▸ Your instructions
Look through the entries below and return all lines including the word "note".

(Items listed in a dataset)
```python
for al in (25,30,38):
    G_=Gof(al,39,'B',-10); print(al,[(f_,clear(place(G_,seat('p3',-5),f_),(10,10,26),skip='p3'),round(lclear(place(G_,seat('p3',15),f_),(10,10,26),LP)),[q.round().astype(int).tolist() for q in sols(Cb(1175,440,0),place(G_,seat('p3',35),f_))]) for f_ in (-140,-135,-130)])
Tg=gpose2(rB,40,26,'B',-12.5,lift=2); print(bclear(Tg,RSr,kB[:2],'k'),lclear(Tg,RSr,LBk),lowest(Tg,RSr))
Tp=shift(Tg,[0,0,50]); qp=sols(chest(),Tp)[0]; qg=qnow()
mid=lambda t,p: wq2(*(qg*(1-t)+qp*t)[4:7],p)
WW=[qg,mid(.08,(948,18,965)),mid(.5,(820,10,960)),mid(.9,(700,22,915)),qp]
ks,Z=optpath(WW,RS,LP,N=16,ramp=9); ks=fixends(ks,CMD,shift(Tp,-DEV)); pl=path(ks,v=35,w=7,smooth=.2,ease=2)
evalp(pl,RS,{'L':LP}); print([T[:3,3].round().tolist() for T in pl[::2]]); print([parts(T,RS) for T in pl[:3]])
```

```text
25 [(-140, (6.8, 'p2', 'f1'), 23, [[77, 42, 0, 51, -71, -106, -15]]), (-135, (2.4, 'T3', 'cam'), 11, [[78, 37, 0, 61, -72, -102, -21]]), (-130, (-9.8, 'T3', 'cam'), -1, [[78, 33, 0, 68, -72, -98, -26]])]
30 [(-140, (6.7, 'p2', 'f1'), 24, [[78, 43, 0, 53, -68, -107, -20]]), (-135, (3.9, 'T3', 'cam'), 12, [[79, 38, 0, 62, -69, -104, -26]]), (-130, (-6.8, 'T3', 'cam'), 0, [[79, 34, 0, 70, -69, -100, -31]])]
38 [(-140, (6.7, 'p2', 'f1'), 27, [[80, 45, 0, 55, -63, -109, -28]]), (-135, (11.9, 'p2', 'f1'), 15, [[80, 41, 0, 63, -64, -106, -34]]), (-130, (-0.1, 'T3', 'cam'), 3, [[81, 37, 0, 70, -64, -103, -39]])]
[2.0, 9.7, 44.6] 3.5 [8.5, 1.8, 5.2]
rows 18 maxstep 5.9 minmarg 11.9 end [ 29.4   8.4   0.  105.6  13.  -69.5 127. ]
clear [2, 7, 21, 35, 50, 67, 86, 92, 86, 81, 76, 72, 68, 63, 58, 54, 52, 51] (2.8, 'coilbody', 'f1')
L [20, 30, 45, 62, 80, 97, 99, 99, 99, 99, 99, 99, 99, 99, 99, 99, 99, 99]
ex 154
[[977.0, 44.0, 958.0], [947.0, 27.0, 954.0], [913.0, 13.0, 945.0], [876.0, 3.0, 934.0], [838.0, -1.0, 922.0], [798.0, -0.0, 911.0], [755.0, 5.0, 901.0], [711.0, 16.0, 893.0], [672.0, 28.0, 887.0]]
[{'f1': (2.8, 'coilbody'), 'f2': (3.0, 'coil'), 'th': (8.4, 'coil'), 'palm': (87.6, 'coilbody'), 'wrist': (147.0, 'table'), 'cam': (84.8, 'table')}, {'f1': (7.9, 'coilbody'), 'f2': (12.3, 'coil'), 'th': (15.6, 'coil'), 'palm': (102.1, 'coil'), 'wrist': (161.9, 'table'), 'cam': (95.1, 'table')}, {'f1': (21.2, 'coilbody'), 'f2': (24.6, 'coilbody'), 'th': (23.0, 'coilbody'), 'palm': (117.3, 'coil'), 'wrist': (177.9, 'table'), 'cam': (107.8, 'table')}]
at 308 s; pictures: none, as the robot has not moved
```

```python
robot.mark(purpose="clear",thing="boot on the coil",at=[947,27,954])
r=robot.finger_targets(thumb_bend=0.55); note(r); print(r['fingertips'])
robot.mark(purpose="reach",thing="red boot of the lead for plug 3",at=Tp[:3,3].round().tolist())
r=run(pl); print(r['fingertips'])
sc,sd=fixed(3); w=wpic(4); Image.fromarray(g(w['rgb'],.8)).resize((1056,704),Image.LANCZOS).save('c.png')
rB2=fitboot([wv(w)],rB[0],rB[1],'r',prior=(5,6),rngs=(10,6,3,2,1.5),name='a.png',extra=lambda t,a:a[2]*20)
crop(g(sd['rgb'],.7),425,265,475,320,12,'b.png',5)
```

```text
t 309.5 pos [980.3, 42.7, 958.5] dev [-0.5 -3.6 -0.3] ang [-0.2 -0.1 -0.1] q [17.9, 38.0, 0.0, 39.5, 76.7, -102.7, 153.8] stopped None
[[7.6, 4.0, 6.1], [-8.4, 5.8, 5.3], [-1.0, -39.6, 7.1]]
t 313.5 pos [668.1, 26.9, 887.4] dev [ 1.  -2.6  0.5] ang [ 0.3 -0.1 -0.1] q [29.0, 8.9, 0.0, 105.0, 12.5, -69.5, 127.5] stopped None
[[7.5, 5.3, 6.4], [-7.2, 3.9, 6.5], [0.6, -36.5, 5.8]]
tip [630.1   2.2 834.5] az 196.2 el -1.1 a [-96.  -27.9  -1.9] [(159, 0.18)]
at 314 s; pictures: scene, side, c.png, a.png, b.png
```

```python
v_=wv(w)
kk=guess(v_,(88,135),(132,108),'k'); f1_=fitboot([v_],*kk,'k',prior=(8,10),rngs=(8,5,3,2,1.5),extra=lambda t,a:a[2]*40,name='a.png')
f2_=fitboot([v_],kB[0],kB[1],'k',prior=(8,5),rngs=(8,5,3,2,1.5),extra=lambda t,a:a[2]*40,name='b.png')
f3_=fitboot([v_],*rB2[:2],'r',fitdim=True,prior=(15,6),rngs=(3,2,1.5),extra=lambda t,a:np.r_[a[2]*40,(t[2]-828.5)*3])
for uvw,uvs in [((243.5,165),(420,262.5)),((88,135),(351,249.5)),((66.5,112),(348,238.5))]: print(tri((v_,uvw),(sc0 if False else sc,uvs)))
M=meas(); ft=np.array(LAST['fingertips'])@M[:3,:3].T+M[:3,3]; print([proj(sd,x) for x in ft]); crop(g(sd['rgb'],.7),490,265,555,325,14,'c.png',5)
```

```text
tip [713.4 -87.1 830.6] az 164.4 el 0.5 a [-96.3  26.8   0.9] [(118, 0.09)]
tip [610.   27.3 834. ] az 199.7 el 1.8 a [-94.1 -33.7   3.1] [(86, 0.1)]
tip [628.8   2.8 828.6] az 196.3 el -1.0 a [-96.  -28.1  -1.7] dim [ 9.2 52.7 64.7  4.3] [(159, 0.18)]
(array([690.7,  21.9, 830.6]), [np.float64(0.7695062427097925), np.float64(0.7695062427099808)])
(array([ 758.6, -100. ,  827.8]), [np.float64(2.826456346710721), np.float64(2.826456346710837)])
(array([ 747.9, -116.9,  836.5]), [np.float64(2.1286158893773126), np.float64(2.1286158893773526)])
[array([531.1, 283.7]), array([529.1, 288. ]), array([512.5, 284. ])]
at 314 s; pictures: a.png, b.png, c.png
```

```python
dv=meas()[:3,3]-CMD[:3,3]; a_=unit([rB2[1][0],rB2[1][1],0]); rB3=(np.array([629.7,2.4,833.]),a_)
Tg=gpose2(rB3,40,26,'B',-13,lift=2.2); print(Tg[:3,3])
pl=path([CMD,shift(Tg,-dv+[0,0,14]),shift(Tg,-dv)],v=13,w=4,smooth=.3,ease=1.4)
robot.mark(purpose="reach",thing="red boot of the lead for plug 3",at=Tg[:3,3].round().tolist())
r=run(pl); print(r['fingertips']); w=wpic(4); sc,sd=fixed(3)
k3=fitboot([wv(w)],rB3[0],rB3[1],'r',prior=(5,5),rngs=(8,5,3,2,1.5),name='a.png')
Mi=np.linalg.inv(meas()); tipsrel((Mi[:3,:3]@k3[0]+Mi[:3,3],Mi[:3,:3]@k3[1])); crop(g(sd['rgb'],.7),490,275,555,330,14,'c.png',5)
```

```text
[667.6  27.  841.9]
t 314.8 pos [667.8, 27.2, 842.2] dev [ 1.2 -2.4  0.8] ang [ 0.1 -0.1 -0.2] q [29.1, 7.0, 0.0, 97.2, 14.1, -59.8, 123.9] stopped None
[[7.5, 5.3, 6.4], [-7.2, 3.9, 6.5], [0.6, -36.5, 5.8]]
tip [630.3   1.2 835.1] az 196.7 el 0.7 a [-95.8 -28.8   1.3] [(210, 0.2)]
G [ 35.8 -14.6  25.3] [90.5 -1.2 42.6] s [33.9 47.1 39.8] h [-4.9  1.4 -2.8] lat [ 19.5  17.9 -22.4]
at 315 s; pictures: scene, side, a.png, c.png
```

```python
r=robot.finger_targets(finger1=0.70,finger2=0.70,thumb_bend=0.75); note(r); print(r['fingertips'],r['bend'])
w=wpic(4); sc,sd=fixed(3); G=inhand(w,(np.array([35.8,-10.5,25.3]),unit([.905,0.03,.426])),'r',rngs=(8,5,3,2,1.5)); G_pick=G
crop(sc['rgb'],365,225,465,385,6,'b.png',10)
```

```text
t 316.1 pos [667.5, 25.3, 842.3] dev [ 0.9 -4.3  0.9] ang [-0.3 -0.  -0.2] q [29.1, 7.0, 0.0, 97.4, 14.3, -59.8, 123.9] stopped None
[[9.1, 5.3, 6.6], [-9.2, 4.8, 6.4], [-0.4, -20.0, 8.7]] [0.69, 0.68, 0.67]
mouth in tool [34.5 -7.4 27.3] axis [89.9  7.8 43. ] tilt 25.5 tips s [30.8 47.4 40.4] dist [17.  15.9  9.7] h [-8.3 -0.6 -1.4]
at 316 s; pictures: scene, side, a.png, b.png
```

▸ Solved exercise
r=robot.finger_targets(thumb_bend=0.55); note(r); print(r['fingertips'])
r=robot.finger_targets(finger1=0.70,finger2=0.70,thumb_bend=0.75); note(r); print(r['fingertips'],r['bend'])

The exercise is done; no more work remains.